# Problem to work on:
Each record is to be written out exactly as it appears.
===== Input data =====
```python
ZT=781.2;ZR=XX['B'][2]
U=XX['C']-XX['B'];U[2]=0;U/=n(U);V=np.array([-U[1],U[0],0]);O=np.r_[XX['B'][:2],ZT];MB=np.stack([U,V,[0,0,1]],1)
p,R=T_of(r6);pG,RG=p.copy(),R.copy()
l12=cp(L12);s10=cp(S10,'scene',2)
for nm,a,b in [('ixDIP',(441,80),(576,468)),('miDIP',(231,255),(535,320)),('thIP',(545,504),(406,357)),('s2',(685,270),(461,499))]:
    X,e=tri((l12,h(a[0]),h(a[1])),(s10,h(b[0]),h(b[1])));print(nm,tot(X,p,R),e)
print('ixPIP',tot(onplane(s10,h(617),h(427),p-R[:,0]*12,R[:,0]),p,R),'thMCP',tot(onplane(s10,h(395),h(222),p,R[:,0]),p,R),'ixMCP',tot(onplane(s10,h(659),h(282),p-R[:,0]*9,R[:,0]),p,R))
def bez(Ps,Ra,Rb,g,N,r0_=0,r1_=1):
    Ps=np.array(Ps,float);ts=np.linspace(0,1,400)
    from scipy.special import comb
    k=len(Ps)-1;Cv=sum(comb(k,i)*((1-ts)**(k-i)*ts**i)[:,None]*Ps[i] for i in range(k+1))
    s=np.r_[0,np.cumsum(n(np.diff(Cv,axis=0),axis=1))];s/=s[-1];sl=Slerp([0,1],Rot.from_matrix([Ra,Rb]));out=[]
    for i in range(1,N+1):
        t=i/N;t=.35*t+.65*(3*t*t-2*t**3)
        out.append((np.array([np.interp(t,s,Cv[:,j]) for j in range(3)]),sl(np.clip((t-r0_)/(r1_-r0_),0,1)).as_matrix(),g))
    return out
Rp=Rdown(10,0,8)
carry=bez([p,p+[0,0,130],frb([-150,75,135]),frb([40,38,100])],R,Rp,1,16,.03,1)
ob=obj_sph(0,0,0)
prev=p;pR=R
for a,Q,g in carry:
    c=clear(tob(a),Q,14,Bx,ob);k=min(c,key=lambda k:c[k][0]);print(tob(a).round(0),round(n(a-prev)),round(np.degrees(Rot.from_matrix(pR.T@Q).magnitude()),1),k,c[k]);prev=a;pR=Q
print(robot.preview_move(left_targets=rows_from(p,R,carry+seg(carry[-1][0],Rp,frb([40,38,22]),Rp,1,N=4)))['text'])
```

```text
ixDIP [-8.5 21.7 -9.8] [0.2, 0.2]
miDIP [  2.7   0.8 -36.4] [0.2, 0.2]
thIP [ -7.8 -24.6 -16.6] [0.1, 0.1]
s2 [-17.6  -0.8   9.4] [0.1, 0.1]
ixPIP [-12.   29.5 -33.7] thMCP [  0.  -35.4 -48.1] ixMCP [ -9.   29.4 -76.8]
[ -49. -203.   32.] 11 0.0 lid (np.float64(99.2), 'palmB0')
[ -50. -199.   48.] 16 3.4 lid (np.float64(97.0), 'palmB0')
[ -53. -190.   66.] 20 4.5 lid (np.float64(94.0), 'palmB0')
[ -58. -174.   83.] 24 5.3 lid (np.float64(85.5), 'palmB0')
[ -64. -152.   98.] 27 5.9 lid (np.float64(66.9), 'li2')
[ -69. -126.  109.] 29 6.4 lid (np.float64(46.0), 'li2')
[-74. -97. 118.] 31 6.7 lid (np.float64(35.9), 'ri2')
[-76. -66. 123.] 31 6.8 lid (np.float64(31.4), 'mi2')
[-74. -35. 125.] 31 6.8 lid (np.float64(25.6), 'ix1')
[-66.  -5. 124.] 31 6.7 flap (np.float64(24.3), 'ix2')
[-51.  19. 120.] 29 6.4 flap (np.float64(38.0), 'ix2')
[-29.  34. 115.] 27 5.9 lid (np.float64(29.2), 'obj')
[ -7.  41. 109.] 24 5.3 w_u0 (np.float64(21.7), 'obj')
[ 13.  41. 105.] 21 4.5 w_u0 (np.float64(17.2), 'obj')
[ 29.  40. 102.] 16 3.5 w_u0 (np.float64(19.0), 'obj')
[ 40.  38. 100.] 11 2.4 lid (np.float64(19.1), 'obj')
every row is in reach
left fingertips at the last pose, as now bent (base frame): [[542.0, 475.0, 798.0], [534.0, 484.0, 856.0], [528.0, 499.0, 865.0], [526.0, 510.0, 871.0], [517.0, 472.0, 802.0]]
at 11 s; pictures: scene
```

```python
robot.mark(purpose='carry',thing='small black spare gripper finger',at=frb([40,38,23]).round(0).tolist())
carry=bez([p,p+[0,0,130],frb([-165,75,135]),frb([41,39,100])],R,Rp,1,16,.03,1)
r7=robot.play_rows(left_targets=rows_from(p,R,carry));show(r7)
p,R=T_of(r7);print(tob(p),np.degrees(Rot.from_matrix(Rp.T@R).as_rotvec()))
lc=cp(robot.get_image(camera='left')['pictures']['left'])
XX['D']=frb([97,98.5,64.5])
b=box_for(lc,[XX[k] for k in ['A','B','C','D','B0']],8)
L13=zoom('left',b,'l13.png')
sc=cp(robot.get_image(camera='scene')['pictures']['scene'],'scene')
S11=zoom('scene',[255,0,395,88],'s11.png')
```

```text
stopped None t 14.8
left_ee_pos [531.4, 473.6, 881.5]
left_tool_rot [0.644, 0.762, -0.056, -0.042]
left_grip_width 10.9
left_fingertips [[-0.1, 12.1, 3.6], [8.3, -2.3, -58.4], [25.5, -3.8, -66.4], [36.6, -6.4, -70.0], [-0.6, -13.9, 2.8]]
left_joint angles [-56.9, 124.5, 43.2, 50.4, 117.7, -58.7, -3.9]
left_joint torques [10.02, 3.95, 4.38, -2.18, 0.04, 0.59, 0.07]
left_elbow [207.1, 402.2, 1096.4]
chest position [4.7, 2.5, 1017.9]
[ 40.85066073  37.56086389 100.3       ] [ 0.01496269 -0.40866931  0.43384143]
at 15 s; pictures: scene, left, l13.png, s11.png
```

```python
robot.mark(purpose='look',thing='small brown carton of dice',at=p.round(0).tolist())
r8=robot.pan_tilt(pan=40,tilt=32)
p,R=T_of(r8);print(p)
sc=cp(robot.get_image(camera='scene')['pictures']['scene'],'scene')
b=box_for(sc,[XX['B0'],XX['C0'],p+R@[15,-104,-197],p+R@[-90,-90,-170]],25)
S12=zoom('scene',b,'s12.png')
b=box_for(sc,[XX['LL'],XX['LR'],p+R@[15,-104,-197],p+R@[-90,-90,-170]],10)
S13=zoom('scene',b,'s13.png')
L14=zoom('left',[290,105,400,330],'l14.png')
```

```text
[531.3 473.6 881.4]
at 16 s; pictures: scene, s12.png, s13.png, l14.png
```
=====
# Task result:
```python
ZT=781.2;ZR=XX['B'][2]
U=XX['C']-XX['B'];U[2]=0;U/=n(U);V=np.array([-U[1],U[0],0]);O=np.r_[XX['B'][:2],ZT];MB=np.stack([U,V,[0,0,1]],1)
p,R=T_of(r6);pG,RG=p.copy(),R.copy()
l12=cp(L12);s10=cp(S10,'scene',2)
for nm,a,b in [('ixDIP',(441,80),(576,468)),('miDIP',(231,255),(535,320)),('thIP',(545,504),(406,357)),('s2',(685,270),(461,499))]:
    X,e=tri((l12,h(a[0]),h(a[1])),(s10,h(b[0]),h(b[1])));print(nm,tot(X,p,R),e)
print('ixPIP',tot(onplane(s10,h(617),h(427),p-R[:,0]*12,R[:,0]),p,R),'thMCP',tot(onplane(s10,h(395),h(222),p,R[:,0]),p,R),'ixMCP',tot(onplane(s10,h(659),h(282),p-R[:,0]*9,R[:,0]),p,R))
def bez(Ps,Ra,Rb,g,N,r0_=0,r1_=1):
    Ps=np.array(Ps,float);ts=np.linspace(0,1,400)
    from scipy.special import comb
    k=len(Ps)-1;Cv=sum(comb(k,i)*((1-ts)**(k-i)*ts**i)[:,None]*Ps[i] for i in range(k+1))
    s=np.r_[0,np.cumsum(n(np.diff(Cv,axis=0),axis=1))];s/=s[-1];sl=Slerp([0,1],Rot.from_matrix([Ra,Rb]));out=[]
    for i in range(1,N+1):
        t=i/N;t=.35*t+.65*(3*t*t-2*t**3)
        out.append((np.array([np.interp(t,s,Cv[:,j]) for j in range(3)]),sl(np.clip((t-r0_)/(r1_-r0_),0,1)).as_matrix(),g))
    return out
Rp=Rdown(10,0,8)
carry=bez([p,p+[0,0,130],frb([-150,75,135]),frb([40,38,100])],R,Rp,1,16,.03,1)
ob=obj_sph(0,0,0)
prev=p;pR=R
for a,Q,g in carry:
    c=clear(tob(a),Q,14,Bx,ob);k=min(c,key=lambda k:c[k][0]);print(tob(a).round(0),round(n(a-prev)),round(np.degrees(Rot.from_matrix(pR.T@Q).magnitude()),1),k,c[k]);prev=a;pR=Q
print(robot.preview_move(left_targets=rows_from(p,R,carry+seg(carry[-1][0],Rp,frb([40,38,22]),Rp,1,N=4)))['text'])
```

```text
ixDIP [-8.5 21.7 -9.8] [0.2, 0.2]
miDIP [  2.7   0.8 -36.4] [0.2, 0.2]
thIP [ -7.8 -24.6 -16.6] [0.1, 0.1]
s2 [-17.6  -0.8   9.4] [0.1, 0.1]
ixPIP [-12.   29.5 -33.7] thMCP [  0.  -35.4 -48.1] ixMCP [ -9.   29.4 -76.8]
[ -49. -203.   32.] 11 0.0 lid (np.float64(99.2), 'palmB0')
[ -50. -199.   48.] 16 3.4 lid (np.float64(97.0), 'palmB0')
[ -53. -190.   66.] 20 4.5 lid (np.float64(94.0), 'palmB0')
[ -58. -174.   83.] 24 5.3 lid (np.float64(85.5), 'palmB0')
[ -64. -152.   98.] 27 5.9 lid (np.float64(66.9), 'li2')
[ -69. -126.  109.] 29 6.4 lid (np.float64(46.0), 'li2')
[-74. -97. 118.] 31 6.7 lid (np.float64(35.9), 'ri2')
[-76. -66. 123.] 31 6.8 lid (np.float64(31.4), 'mi2')
[-74. -35. 125.] 31 6.8 lid (np.float64(25.6), 'ix1')
[-66.  -5. 124.] 31 6.7 flap (np.float64(24.3), 'ix2')
[-51.  19. 120.] 29 6.4 flap (np.float64(38.0), 'ix2')
[-29.  34. 115.] 27 5.9 lid (np.float64(29.2), 'obj')
[ -7.  41. 109.] 24 5.3 w_u0 (np.float64(21.7), 'obj')
[ 13.  41. 105.] 21 4.5 w_u0 (np.float64(17.2), 'obj')
[ 29.  40. 102.] 16 3.5 w_u0 (np.float64(19.0), 'obj')
[ 40.  38. 100.] 11 2.4 lid (np.float64(19.1), 'obj')
every row is in reach
left fingertips at the last pose, as now bent (base frame): [[542.0, 475.0, 798.0], [534.0, 484.0, 856.0], [528.0, 499.0, 865.0], [526.0, 510.0, 871.0], [517.0, 472.0, 802.0]]
at 11 s; pictures: scene
```

```python
robot.mark(purpose='carry',thing='small black spare gripper finger',at=frb([40,38,23]).round(0).tolist())
carry=bez([p,p+[0,0,130],frb([-165,75,135]),frb([41,39,100])],R,Rp,1,16,.03,1)
r7=robot.play_rows(left_targets=rows_from(p,R,carry));show(r7)
p,R=T_of(r7);print(tob(p),np.degrees(Rot.from_matrix(Rp.T@R).as_rotvec()))
lc=cp(robot.get_image(camera='left')['pictures']['left'])
XX['D']=frb([97,98.5,64.5])
b=box_for(lc,[XX[k] for k in ['A','B','C','D','B0']],8)
L13=zoom('left',b,'l13.png')
sc=cp(robot.get_image(camera='scene')['pictures']['scene'],'scene')
S11=zoom('scene',[255,0,395,88],'s11.png')
```

```text
stopped None t 14.8
left_ee_pos [531.4, 473.6, 881.5]
left_tool_rot [0.644, 0.762, -0.056, -0.042]
left_grip_width 10.9
left_fingertips [[-0.1, 12.1, 3.6], [8.3, -2.3, -58.4], [25.5, -3.8, -66.4], [36.6, -6.4, -70.0], [-0.6, -13.9, 2.8]]
left_joint angles [-56.9, 124.5, 43.2, 50.4, 117.7, -58.7, -3.9]
left_joint torques [10.02, 3.95, 4.38, -2.18, 0.04, 0.59, 0.07]
left_elbow [207.1, 402.2, 1096.4]
chest position [4.7, 2.5, 1017.9]
[ 40.85066073  37.56086389 100.3       ] [ 0.01496269 -0.40866931  0.43384143]
at 15 s; pictures: scene, left, l13.png, s11.png
```

```python
robot.mark(purpose='look',thing='small brown carton of dice',at=p.round(0).tolist())
r8=robot.pan_tilt(pan=40,tilt=32)
p,R=T_of(r8);print(p)
sc=cp(robot.get_image(camera='scene')['pictures']['scene'],'scene')
b=box_for(sc,[XX['B0'],XX['C0'],p+R@[15,-104,-197],p+R@[-90,-90,-170]],25)
S12=zoom('scene',b,'s12.png')
b=box_for(sc,[XX['LL'],XX['LR'],p+R@[15,-104,-197],p+R@[-90,-90,-170]],10)
S13=zoom('scene',b,'s13.png')
L14=zoom('left',[290,105,400,330],'l14.png')
```

```text
[531.3 473.6 881.4]
at 16 s; pictures: scene, s12.png, s13.png, l14.png
```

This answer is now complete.